SQL injection (SQLi)

Summary

This Document explains SQL injection, how it can be performed and its impacts on a vulnerable application, different types of SQL injection attacks, and the prevention methods.

SQL injection

SQL injection, also known as SQLI, is one of the most prevalent and threatening types of attack. This type of security threat is defined as a web application vulnerability that allows an attacker to inject SQL commands into the program. The core reason for this is usually due to improper or inadequate coding methods. A successful SQL injection exploit can read sensitive data from the database, modify database data, perform database administration operations such as shutting down the Database management system (DBMS), recovering the content of a given file on the DBMS file system, and in some cases, issue commands to the operating system.

Invalid input, Generous privileges, Uncontrolled variable size, Error messages, Variable Orphism, unsensitized user input, Client-side control, and Multiple statements are some of the sources of SQL injection.

Impacts of SQLI

This vulnerability can affect the main aspects of security CIA triad named:

• Confidentiality,
• Integrity,
• Authentication, and
• Availability

SQLi Mechanisms

Many different approaches can be taken for injecting malicious queries into a vulnerable application. The most common mechanisms are divided into two categories: First-order injections and Second-order injections.

First-order injection

In First-order injection attack a flaw in a vulnerable application allows an attacker to modify the running code immidiately by submitting a malicious input. First-order injection is divided into 3 subcategories:

1. Injection via human input
2. Injection via cookies
3. Injection through server variables

Second-order injections

Second-order injections involve attackers planting malicious inputs into a system or database to cause an SQLi attack when that input is used later. It occurs when user-submitted values are kept in the database without being sanitized or escaped and subsequently used by another application functionality without being escaped or filtered.

SQLI Attacks

SQL injection attacks can happen in a variety of ways and in different contexts. The strategies can be used independently or jointly, depending on the attacker's goal. Some of these SQLi attacks are listed below:

Tautology

In a Tautology SQL injection attack, the attacker tries to utilize a conditional query statement to evaluate it as always true.
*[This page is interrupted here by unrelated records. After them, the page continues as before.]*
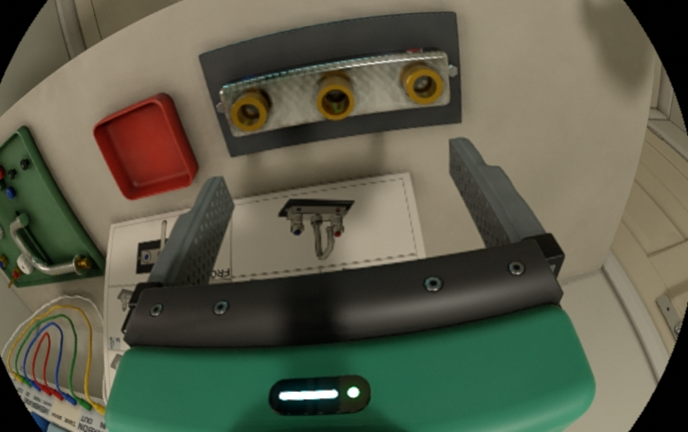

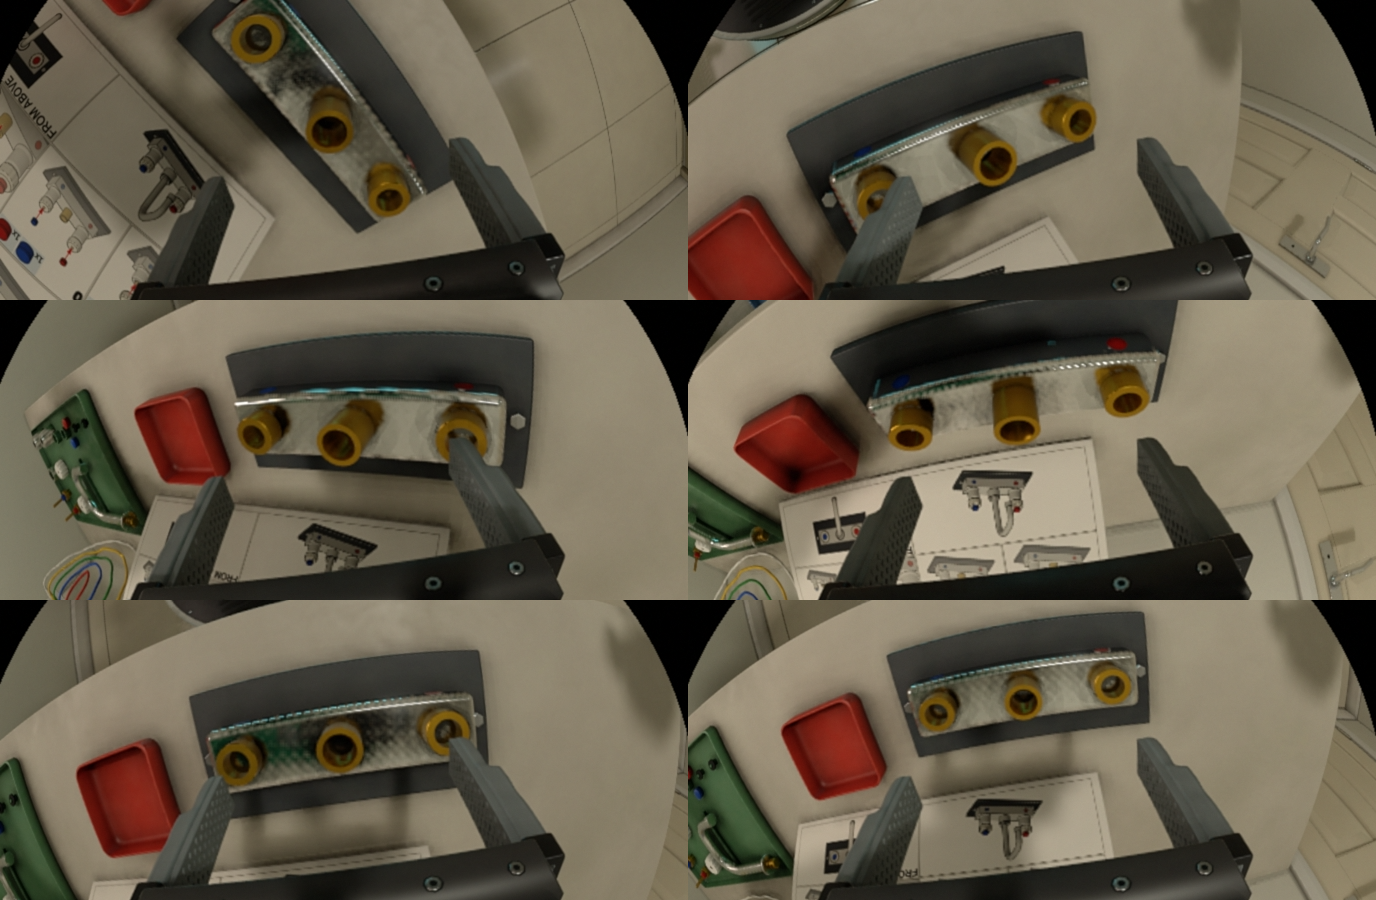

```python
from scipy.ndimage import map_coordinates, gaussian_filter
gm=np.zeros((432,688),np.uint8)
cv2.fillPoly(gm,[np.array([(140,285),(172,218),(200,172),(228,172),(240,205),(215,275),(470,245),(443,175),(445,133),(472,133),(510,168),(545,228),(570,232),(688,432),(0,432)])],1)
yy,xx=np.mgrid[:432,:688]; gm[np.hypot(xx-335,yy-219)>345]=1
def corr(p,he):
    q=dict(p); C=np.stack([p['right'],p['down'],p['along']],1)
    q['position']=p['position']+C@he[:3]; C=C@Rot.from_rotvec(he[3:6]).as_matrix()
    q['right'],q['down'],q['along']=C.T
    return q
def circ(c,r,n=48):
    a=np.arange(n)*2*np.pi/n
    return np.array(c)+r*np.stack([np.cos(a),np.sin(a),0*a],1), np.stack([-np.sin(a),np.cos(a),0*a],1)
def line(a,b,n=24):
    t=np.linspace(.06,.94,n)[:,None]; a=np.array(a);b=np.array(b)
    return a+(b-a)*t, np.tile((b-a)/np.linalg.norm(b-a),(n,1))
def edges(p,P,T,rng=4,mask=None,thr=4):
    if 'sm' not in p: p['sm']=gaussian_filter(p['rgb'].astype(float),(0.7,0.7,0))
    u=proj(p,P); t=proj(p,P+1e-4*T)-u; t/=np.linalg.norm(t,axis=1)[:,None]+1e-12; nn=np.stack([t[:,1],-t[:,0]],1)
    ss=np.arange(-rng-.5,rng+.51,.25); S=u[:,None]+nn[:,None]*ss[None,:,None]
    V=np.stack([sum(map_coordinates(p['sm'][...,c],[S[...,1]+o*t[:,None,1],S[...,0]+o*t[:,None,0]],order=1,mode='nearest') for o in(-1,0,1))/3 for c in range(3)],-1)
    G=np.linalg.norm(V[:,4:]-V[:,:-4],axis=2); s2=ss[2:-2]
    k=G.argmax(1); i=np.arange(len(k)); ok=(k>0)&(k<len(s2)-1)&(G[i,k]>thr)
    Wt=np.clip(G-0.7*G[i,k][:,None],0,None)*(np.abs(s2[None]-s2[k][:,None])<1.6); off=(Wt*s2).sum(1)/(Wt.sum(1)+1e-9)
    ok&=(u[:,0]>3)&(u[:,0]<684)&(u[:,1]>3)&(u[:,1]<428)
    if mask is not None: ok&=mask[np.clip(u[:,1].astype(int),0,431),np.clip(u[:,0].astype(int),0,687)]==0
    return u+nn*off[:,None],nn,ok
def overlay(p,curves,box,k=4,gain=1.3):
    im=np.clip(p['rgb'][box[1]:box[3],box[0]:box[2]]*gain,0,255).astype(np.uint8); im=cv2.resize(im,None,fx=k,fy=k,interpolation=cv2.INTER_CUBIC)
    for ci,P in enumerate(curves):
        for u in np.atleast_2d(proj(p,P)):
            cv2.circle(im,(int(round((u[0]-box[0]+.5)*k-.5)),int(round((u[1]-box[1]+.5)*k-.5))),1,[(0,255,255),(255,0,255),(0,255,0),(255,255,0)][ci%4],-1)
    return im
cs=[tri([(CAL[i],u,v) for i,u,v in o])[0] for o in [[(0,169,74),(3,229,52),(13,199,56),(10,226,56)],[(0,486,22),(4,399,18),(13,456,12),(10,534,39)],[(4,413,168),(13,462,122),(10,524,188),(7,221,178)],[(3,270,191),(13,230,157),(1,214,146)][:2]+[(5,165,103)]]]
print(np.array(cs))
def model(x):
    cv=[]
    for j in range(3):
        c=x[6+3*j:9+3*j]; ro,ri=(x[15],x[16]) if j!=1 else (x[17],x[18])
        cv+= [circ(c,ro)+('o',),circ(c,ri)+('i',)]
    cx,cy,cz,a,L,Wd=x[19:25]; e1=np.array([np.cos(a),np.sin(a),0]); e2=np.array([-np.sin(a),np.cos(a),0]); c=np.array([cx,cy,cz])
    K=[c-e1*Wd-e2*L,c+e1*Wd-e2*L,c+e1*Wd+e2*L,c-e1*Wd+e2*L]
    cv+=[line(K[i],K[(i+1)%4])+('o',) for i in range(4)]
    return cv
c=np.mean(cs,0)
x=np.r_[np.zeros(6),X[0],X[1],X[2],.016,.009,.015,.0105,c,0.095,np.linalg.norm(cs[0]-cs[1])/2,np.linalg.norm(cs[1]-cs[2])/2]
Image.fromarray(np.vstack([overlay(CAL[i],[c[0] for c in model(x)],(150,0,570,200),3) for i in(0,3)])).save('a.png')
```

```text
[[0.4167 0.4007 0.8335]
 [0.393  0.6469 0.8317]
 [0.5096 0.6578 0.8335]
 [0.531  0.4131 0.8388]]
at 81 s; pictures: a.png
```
Furthermore, the attacker uses the "WHERE" clause to insert and effectively change a condition into a tautology, which is always true. When a SQL statement is transmitted to the database as part of a parameter's value without being sanitized or escaped. An unauthenticated user who does not know the password can transmit a constructed input that looks something like this. A login form in a website accepts the user-provided email address, and password then submits them directly to the backend. The following code will be executed against the database:

SELECT * FROM users WHERE email = $_POST[’email’] AND password = md5($_POST[‘password’]);

The values of the $_POST[] array are used straight in the above code without being sanitized and the MD5 algorithm is used to encrypt the password. When an attacker enters Email = ‘xx.com‘ OR 1 = 1 – the following code can be exploited:

SELECT * FROM users WHERE email = 'xx@yahoo.com' OR 1 = 1 -- AND password = md5('123');

• The string quotation is completed with a single quote at the end of 'xx.com'.
• OR 1 = 1 is a condition that is always true
• -- AND .... is a SQL comment that removes the password portion from the equation.

In-band SQLi

The most common and easy to exploit SQL Injection attack is in-band SQL Injection. When an attacker is able to initiate the attack and collect the results using the same communication channel, this is known as in-band SQL injection. The two most common types of in-band SQL injection are error-based SQLi and Union-based SQLi.

Union-Based SQLi

In this type of query, an unauthorized query is attached with the authorized query by using the UNION clause. An Example of a Union query:

SELECT * FROM Accounts WHERE user=’’ UNION SELECT *FROM Students—‘AND pass=’’AND eid=

• The result of the first query in the example given above is null and the second one returns all the data in the Students table so the union of these two queries is the student table.

Error-based SQLi

Error-based SQLi is an in-band SQL injection technique that uses the database server's error messages to gather information about the database's structure. An attacker can sometimes enumerate an entire database using only error-based SQL injection. While errors are useful during the development phase of a web application, they should be deactivated on a live site or logged to a secure file.

Inferential SQLi

An Inferential SQLi attack is a technique in which the attacker asks a database a series of questions and then extracts the replies. Following that, the attacker decides on their next line of action based on the database's responses. Because the attacker has no prior knowledge of the database or the replies that will be generated, this is considered a challenging SQLi assault. The Boolean-Based SQLi attack and the Time-Based SQLi attack are two types of blind SQLi attacks

Boolean-based SQLi

In this technique, the information must be inferred from the behavior of the page by asking the server true/false questions. If the injected statement evaluates to true, the site continues to function normally. If the statement evaluates to false, although there is no descriptive error message, the page differs significantly from the normally-functioning page. An Example of Boolean-based SQli:

SELECT accounts FROM users WHERE login = ‘user’ and 1=0 -- ‘ AND password=‘ ‘ AND pin = 0
SELECT accounts FROM users WHERE login = ‘user’ and 1=1 -- ‘ AND password=‘ ‘ AND pin = 0

• 1=0 False
• 1=1 True

Time-based SQLi

In the Timing attack, the attacker gathers information about the response time of the database. This technique is used by executing the if-then statement which results in the long-running query or time delay statement depending upon the logic injected in the database and if the injection is true then the “WAITFOR” keyword which is along with the branches delays the database response for a specific time.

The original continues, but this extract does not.